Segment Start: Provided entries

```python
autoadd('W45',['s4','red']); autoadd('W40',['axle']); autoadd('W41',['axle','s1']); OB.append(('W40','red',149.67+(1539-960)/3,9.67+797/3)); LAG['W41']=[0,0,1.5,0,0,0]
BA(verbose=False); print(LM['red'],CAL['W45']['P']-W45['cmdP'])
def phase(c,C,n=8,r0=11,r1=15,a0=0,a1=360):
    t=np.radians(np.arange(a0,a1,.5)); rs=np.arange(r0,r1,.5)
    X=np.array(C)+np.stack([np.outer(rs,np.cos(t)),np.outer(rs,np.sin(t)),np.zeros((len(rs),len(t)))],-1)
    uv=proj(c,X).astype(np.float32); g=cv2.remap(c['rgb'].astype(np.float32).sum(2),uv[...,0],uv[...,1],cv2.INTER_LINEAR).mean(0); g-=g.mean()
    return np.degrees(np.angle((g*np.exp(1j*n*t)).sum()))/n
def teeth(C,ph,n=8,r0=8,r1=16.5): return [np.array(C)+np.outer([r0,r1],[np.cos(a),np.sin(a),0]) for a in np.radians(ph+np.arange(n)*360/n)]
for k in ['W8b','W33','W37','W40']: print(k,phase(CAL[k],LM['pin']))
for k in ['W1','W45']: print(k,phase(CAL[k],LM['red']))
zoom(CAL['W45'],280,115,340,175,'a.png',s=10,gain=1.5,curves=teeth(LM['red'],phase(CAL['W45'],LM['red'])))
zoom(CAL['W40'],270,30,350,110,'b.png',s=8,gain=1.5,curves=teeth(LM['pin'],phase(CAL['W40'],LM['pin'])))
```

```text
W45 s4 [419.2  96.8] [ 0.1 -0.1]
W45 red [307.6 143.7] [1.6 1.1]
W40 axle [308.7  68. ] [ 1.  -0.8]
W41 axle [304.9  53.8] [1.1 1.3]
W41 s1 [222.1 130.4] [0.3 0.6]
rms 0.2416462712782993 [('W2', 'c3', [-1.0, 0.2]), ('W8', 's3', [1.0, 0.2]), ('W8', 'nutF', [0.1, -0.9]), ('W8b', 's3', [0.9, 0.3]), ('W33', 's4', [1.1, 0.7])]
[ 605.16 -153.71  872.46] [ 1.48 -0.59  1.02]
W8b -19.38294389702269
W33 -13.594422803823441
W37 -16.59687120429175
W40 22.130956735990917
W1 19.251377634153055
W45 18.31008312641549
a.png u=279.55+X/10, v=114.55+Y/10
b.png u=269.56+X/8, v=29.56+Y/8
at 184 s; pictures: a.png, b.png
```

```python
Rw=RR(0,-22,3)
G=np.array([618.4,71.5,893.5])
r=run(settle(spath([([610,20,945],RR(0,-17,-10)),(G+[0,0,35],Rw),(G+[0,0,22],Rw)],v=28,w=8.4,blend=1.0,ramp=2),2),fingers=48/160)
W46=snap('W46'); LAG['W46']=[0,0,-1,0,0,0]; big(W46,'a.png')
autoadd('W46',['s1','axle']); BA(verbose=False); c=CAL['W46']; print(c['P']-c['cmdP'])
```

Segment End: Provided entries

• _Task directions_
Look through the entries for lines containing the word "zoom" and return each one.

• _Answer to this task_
zoom(CAL['W45'],280,115,340,175,'a.png',s=10,gain=1.5,curves=teeth(LM['red'],phase(CAL['W45'],LM['red'])))
zoom(CAL['W40'],270,30,350,110,'b.png',s=8,gain=1.5,curves=teeth(LM['pin'],phase(CAL['W40'],LM['pin'])))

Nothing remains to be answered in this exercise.